Wednesday, October 7, 2009

It's my personal opinion that Chugthai is writing for an India struggling for a national identity and possibly independence. I don't think that she meant this only for academics who are going to delve into specific analysis of her intentions, nor do I think she meant this exclusively for a female India. We've discussed in class the importance of women to the national cause, to independence and to parity in the world's eye (the European and consequently Indian world), and Chugthai mentions this too and talks about the clumsy use of women in the matter of national liberation.
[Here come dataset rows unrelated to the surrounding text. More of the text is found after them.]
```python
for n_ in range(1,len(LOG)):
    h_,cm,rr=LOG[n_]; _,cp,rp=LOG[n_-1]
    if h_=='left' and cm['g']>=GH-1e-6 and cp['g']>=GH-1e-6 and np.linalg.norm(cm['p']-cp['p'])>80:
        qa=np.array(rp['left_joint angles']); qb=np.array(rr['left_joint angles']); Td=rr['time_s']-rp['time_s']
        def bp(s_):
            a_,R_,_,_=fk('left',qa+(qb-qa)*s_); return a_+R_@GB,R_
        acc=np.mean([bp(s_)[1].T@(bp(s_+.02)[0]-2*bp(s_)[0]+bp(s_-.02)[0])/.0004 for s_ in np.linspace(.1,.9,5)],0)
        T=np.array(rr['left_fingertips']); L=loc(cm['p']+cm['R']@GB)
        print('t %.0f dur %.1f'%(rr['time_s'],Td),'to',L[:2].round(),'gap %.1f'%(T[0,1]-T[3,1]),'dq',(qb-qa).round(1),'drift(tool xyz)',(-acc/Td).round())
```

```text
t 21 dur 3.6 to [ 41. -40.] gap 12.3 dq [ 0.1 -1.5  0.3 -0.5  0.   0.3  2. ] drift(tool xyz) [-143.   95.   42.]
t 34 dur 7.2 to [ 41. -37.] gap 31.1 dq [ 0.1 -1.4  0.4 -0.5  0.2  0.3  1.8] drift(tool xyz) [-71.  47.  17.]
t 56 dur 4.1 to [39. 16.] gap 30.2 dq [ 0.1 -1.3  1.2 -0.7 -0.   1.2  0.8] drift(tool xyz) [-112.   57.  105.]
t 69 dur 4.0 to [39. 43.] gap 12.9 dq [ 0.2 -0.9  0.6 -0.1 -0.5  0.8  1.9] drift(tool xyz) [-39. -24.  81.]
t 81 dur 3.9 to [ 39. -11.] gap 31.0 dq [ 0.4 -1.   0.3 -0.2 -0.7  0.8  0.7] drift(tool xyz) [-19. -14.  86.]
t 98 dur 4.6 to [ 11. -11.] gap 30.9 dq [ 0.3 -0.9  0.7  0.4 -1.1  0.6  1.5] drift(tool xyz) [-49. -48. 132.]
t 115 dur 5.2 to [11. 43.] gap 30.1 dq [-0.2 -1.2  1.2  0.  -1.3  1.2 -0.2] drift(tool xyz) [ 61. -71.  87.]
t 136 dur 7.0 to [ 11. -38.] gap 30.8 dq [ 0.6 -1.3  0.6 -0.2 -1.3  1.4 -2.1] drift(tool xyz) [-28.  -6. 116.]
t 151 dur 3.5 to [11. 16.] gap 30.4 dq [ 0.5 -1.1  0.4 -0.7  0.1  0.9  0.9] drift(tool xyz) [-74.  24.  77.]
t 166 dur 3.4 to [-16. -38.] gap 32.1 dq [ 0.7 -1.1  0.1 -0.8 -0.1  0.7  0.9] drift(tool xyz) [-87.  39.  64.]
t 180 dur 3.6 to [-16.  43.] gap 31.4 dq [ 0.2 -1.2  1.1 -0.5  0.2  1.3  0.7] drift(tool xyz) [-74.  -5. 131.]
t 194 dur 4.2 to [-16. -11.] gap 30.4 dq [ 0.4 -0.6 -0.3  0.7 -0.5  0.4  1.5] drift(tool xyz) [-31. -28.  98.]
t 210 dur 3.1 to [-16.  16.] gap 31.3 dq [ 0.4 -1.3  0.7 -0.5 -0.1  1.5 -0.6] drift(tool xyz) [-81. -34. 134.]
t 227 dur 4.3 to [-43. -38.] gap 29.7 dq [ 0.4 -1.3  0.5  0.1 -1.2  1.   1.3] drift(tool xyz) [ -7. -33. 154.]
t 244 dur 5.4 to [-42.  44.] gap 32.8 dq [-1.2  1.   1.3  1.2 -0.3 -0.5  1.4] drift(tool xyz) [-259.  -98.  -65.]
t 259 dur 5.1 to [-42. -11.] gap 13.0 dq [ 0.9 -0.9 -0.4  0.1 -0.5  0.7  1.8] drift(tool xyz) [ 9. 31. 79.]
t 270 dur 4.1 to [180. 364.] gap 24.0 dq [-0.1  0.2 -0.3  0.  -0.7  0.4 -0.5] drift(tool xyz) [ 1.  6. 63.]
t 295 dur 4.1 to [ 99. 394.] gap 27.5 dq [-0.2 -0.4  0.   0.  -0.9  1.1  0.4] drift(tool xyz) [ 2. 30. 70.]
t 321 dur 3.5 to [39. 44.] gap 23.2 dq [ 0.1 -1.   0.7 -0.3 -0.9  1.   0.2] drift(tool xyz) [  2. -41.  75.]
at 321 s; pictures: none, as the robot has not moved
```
I think that clumsy is the operative word here, and that this novel operates clumsily (intentionally) on two separate issues: the woman issue and the national issue. There is no set pattern for Shaman's education just as there is no set pattern in moving towards a freer, more progressive India, just a series of gropings.

In the end, when Shaman marries Ronnie, it's a combination of both issues. Shaman finds (or as it appears) an end to the wanderings of her educated life, and the two find a way to be progressive, but nothing goes as planned, everything is wrong and feels accidental.

Monday, October 5, 2009

Entertainment/Aesthetic Value vs Message

With its repetitive, grinding, anti-bildungsroman narrative, The Crooked Line raises the question of the extent to which pleasure or entertainment are or should be the motives behind literature.  The book is at times painful to read, sometimes in a very passionate and compelling way, but more often in the "okay, I get it, you're in love with yet another older boy or girl, you're going to be crushed, you have overwhelming emotions" frustrating way.  The Crooked Line has clearly garnered critical praise and academic study, as it doubtless deserves, but all this raises the question: is Chughtai writing for academics, knowing that an audience of reflective critics will tease apart her motives and arguments, or writing for a wider audience?

Sunday, October 4, 2009

Education?

I have been wondering about the author's motive when looking at what has been written and where it happens. Well, first off I wonder why it is that Shaman's parents send her off to the school that they do, a very un-strict school in terms of Muslim religion, in the first place. Perhaps this is a consequence of the time and finding an all girls Muslim school is impossible, or was it just the way it was written. I wonder, and perhaps this is just obvious, had Shaman been sent to a very strict Muslim school would she have had all of these feelings? Could Chughtai have written the book in this way? Is it because she was given all this leeway in her place of education that she formed these thoughts? I have also been wondering how Chughtai got away with putting this book into print, after being tried for "The Quilt". This book is much more direct when dealing with the issues similar in "The Quilt". I don't think that if the setting was changed Chughtai would have gotten away with putting this book out there without a lot of backlash, perhaps there was some though, I guess that is something to research.

Quilt = Purdah

The quilt is strongly symbolic of purdah and homosexuality in the story, “The Quilt.” The quilt represents a veil to prevent people from seeing the homosexuality that exists in the community. Observing purdah is to block a woman from public view, similar to how the quilt prevented the narrator from seeing what was going on under the quilt. Bejum Jan and Rabbo’s homosexual relationship is the woman who is observing purdah, the veil is the quilt, and the public view is the narrator. But it is not only the narrator that is being blocked from this view, the rest of the workers in the house are being blocked from it too, more so than the narrator. The other workers have knowledge of the homosexuality going on and the narrator gets a glimpse of it in the end but neither will say anything about it. Here homosexuality is to remain in purdah and to never enter public view, even though it is known to exist.